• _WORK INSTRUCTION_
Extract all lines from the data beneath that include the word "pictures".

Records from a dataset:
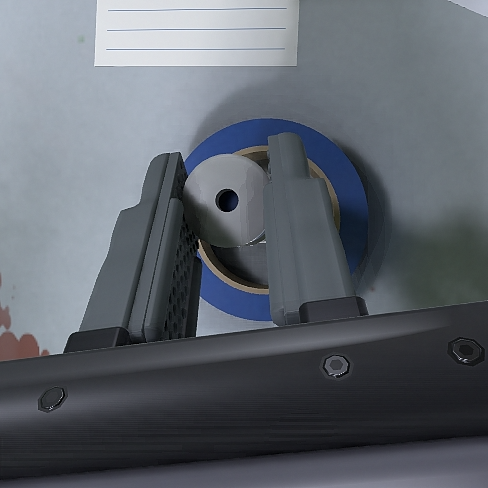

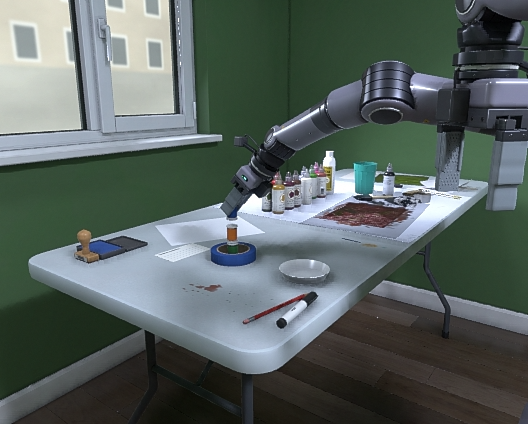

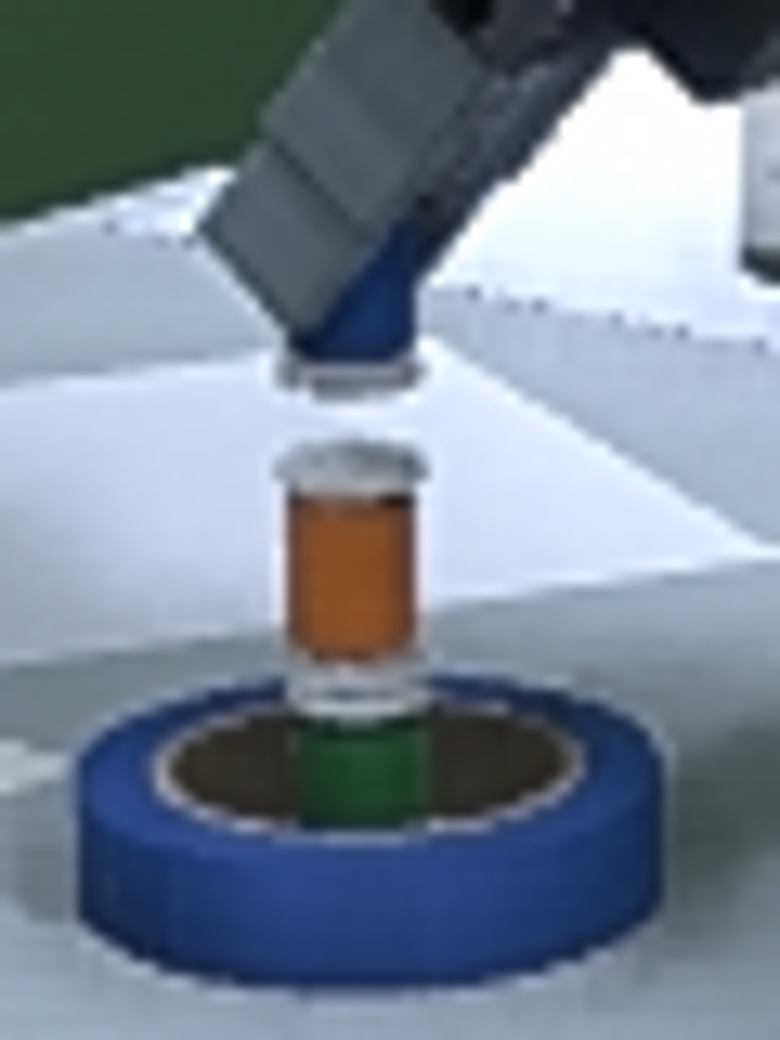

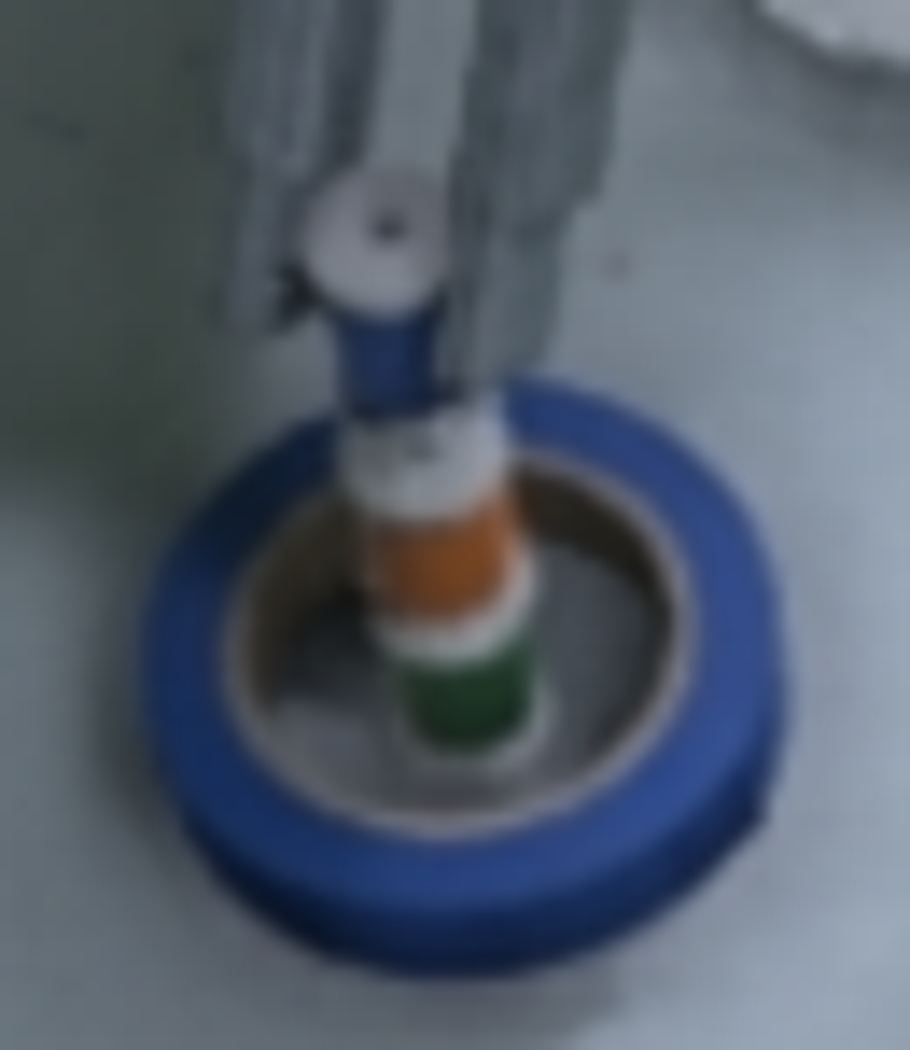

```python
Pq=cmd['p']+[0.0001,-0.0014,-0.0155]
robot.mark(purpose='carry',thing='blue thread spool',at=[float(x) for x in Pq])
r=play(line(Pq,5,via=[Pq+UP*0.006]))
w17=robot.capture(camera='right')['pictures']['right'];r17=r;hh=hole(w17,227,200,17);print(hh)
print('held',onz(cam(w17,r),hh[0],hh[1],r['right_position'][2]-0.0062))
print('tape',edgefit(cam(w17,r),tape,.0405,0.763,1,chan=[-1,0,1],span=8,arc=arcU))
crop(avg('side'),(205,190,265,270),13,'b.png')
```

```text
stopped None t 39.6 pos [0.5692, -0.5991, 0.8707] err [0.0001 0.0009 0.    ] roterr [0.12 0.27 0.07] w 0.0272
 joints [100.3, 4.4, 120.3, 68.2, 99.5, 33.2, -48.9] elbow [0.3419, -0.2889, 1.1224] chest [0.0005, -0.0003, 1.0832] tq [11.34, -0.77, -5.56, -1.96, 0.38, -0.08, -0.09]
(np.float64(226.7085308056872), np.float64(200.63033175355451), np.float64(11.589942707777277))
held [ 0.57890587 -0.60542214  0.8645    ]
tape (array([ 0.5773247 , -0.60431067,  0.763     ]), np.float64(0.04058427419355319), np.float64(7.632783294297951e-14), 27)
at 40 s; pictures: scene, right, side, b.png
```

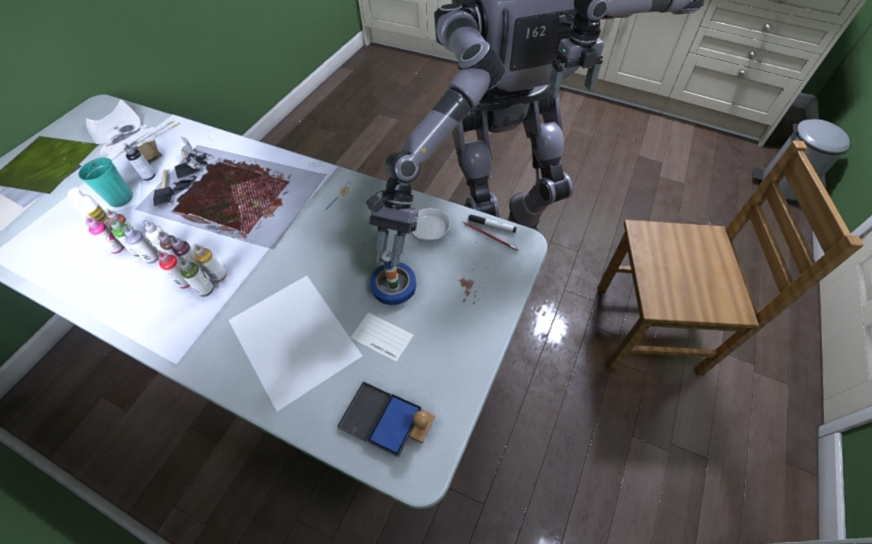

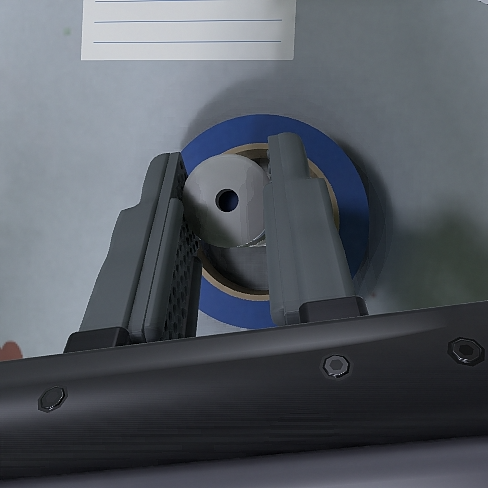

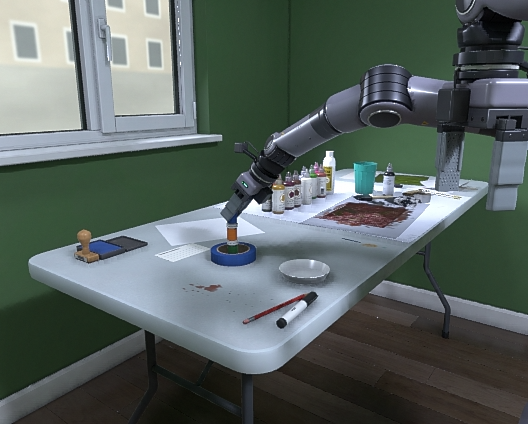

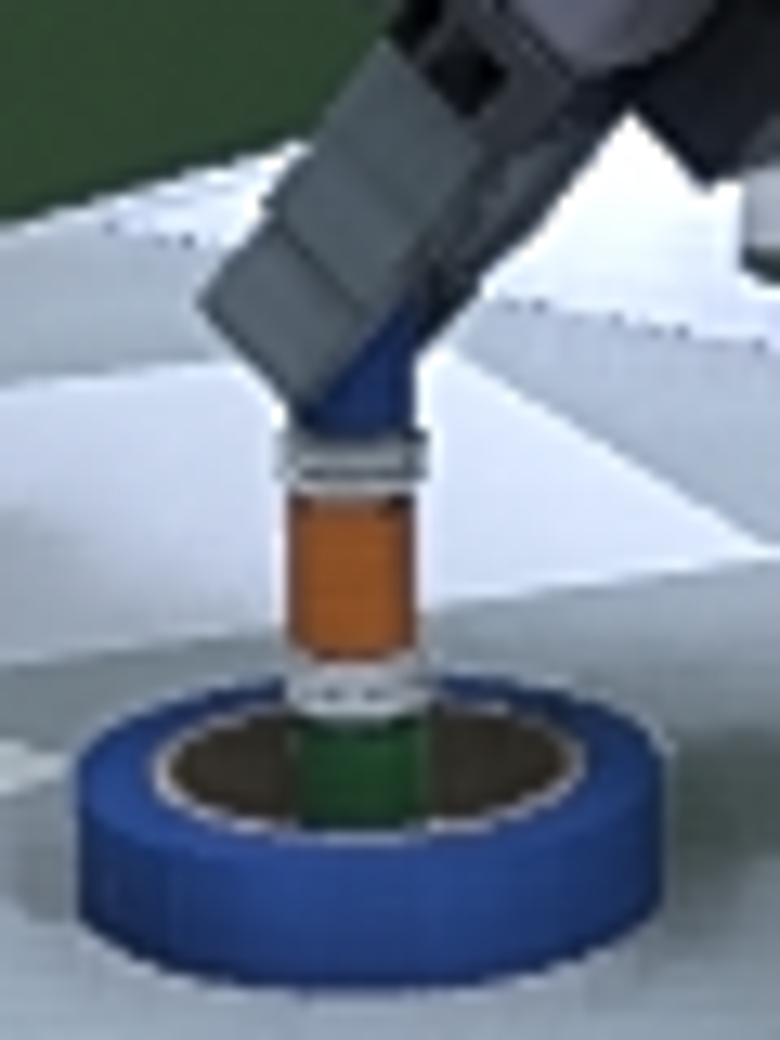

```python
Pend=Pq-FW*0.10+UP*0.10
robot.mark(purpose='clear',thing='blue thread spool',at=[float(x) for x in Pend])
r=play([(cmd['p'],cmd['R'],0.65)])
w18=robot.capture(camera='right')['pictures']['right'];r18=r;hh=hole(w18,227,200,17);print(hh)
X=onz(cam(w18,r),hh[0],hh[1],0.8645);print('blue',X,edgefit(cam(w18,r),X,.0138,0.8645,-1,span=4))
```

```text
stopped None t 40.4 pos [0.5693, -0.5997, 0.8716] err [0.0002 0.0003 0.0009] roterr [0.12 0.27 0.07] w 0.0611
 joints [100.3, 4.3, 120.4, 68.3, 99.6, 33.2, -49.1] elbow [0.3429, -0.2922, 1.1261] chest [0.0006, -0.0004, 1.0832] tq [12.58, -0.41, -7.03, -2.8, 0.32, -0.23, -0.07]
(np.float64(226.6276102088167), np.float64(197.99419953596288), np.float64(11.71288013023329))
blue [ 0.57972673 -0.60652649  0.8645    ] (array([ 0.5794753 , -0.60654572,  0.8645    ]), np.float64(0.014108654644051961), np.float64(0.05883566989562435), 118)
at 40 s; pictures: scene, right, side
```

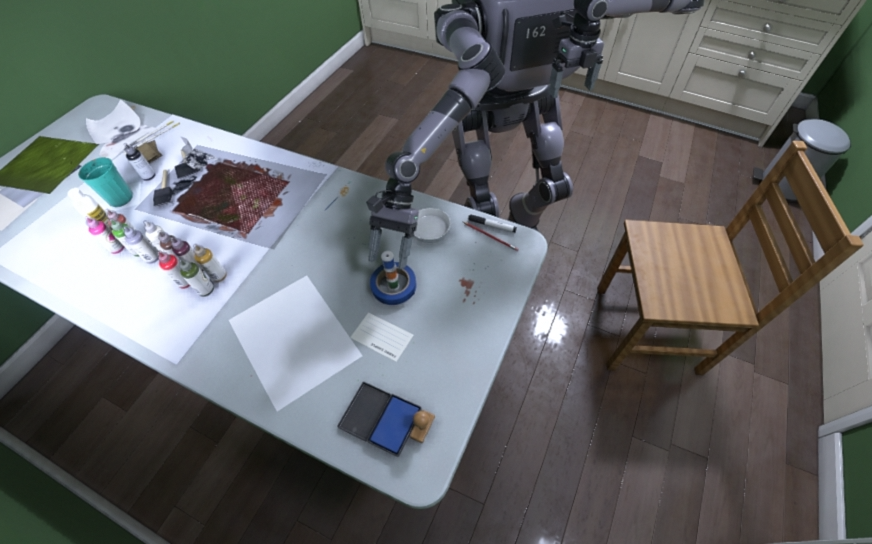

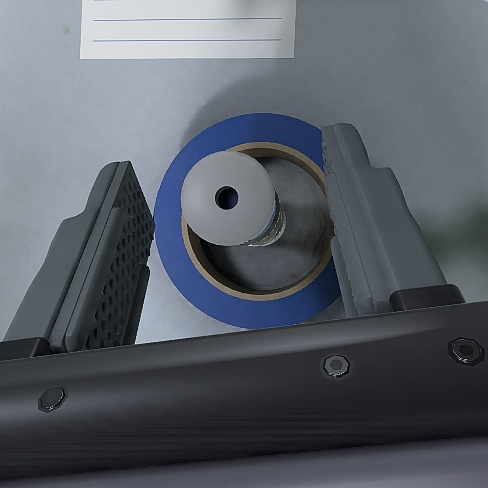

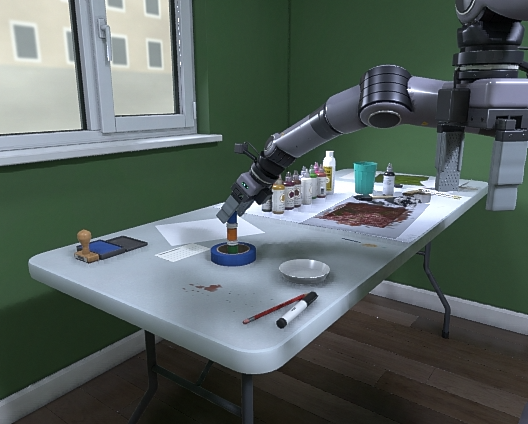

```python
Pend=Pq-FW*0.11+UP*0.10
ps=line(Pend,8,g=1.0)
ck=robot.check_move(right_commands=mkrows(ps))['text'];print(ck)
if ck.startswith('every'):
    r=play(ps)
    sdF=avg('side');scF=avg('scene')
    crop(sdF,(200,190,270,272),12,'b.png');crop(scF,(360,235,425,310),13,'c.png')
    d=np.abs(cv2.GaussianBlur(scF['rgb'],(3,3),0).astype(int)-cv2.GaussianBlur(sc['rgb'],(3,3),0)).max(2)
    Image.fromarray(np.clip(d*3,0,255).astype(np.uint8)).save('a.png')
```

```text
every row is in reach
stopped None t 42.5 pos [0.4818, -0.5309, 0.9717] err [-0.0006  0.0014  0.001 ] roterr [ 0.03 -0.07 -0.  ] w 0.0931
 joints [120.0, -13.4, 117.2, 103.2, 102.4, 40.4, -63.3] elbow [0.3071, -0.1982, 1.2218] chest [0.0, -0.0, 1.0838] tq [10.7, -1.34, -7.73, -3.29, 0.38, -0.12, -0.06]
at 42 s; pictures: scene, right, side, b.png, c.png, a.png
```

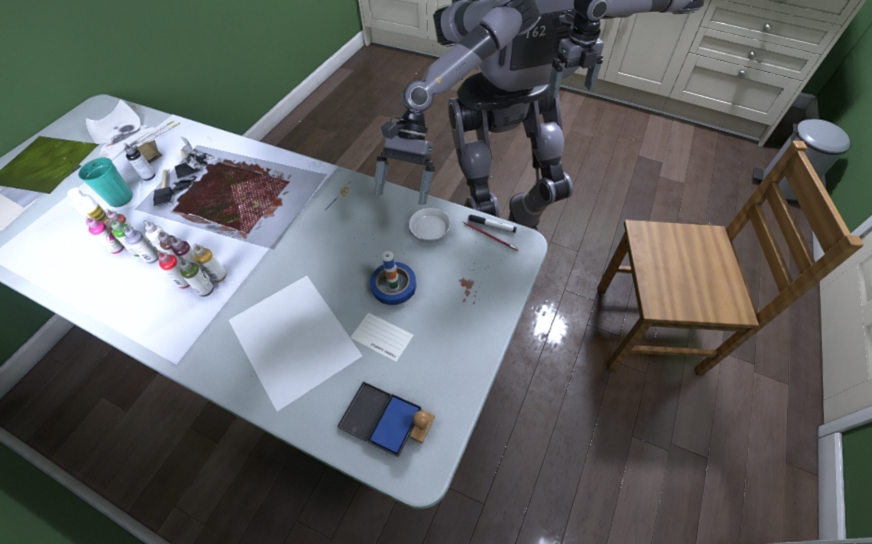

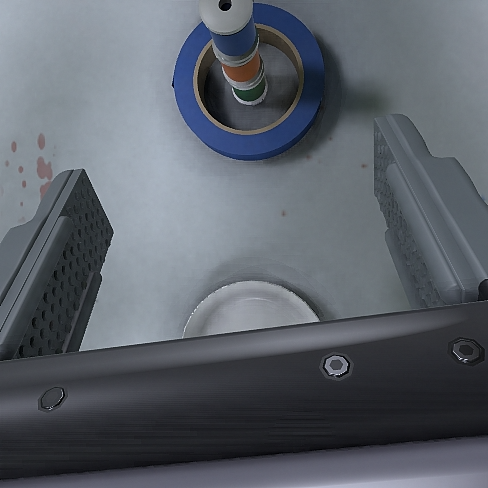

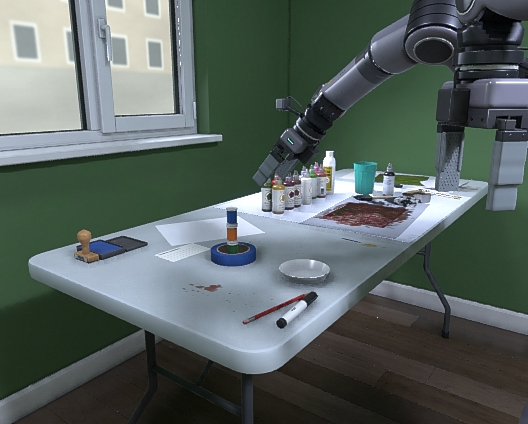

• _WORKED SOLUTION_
w17=robot.capture(camera='right')['pictures']['right'];r17=r;hh=hole(w17,227,200,17);print(hh)
at 40 s; pictures: scene, right, side, b.png
w18=robot.capture(camera='right')['pictures']['right'];r18=r;hh=hole(w18,227,200,17);print(hh)
at 40 s; pictures: scene, right, side
at 42 s; pictures: scene, right, side, b.png, c.png, a.png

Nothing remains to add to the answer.